Se l’offensiva terrestre a Gaza procede lentamente e il secondo fronte con il Libano per ora mantiene i crismi di conflitto a bassa intensità, il terzo fronte in Cisgiordania è sempre più caldo. Qui tutti i giorni si combattono battaglie tra miliziani palestinesi e Polizia ed Esercito israeliani: l’epicentro è il “triangolo” Jenin, tradizionale roccaforte della militanza palestinese, Tulkarem, assediata da 3 giorni, Nablus, ma le violenze stanno interessando la gran parte delle città della Cisgiordania. Violenze che sono di un'entità tale da costringere gli Israeliani a impiegare su larga scala l’Esercito e a ricorrere a strike aerei e con droni, e pure all’artiglieria e alle loitering munitions: secondo fonti del Ministero della Sanità palestinese, dal 7 ottobre in Cisgiordania sono state uccise 163 persone. La “resistenza” palestinese è affidata solo in parte alle diramazioni locali di Jihad Islamica e Hamas mentre il grosso “grava” su sigle e gruppi spontanei proliferati a partire dal 2021 in barba ad un controllo del territorio che Al Fatah, con il suo braccio armato delle Brigate Martiri di Al Aqsa, e l’ANP non esercitano sostanzialmente più. Ecco, dunque, le giovani generazioni arrabbiate e senza prospettive che hanno dato vita a nuove realtà come la Tana dei Leoni, la Brigata Jenin e la Brigata Balata. Una galassia “spontaneista” che però nell’ultimo anno ha visto aumentare il proprio consenso e infoltirei propri ranghi, drenando importanti risorse agli Israeliani.

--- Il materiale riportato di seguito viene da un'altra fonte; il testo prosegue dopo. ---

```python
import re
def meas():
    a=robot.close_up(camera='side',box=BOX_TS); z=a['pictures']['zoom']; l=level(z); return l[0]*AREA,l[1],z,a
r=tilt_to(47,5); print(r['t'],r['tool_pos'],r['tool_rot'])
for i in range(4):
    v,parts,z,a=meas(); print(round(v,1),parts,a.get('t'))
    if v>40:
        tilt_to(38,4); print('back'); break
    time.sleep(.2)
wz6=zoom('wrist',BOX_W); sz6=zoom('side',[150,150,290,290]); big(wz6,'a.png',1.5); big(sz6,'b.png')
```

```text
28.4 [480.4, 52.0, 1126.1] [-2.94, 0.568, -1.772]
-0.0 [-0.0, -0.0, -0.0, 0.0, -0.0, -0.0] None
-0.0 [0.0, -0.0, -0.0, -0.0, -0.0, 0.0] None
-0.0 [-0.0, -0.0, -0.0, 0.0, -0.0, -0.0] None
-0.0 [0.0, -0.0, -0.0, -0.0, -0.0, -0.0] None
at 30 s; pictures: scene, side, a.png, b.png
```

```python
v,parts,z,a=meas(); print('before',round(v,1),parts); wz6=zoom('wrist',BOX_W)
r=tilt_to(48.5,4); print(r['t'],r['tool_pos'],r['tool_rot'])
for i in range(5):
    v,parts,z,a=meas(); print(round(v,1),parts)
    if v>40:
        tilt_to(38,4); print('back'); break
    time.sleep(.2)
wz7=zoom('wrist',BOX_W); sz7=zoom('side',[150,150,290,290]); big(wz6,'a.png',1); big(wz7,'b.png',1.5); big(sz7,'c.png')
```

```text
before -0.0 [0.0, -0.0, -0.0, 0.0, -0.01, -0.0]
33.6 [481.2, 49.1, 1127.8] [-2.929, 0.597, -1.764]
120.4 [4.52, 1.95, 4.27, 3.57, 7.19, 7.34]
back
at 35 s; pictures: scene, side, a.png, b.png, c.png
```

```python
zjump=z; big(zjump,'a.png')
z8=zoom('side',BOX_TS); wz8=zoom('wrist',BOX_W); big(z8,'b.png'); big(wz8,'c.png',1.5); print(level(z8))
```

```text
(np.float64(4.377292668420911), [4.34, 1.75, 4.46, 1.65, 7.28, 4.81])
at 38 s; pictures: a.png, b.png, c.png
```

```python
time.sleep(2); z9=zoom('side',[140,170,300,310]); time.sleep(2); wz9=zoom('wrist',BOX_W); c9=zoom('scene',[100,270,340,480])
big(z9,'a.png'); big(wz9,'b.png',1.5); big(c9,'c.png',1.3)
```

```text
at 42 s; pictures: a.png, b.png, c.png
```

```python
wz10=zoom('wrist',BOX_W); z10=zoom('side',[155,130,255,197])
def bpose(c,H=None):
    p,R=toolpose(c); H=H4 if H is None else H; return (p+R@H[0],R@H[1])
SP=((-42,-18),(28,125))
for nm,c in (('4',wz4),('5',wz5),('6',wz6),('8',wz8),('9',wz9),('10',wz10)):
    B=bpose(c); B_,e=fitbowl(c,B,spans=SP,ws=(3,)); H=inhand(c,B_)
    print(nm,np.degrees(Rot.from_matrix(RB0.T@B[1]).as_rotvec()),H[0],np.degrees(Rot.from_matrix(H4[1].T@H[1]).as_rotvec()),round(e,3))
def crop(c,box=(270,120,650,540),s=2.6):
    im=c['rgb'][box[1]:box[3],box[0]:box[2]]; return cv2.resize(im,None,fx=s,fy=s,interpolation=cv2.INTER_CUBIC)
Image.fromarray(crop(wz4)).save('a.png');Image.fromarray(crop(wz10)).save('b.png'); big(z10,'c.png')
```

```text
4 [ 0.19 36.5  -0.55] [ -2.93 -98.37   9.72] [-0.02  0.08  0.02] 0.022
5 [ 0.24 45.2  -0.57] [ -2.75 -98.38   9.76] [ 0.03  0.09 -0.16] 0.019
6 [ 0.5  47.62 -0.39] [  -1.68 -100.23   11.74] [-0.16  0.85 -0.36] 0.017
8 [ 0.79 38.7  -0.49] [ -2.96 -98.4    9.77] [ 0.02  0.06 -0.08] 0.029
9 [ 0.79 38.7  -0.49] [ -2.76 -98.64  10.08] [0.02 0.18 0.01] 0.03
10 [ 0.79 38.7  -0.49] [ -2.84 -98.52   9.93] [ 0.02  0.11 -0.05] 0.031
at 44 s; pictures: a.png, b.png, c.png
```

In definitiva, ciò che si sta profilando davanti ad Israele è uno scenario con un triplice fronte: la guerra totale a Gaza, il conflitto strisciante a bassa intensità a nord con Hezbollah (quest’ultimo dissuaso dal giocare la carta dell’escalation per via del massiccio dispiegamento americano nell’area...) e la guerra di guerriglia in Cisgiordania. Uno scenario molto costoso e che potrebbe richiedere molto tempo prima di un riassestamento. E le 2 variabili sono intimamente collegate: mantenere a lungo oltre 300.000 riservisti mobilitati, togliendoli alle normali attività economiche, costa molto, così come costa molto il consumo di munizionamento, e il consumo e l’usura dei mezzi, e pure il supporto delle unità impegnate in combattimento. Insomma, ad un certo punto per Israele potrebbe diventare insostenibile proseguire con un impegno militare così gravoso, considerando che l’alleato americano deve continuare anche a supportare l’Ucraina e a non abbassare l’attenzione in Asia-Pacifico, per evitare spiacevoli sorprese, senza dimenticare la profonda spaccatura nel Partito Repubblicano e l'enorme questione del debt ceiling.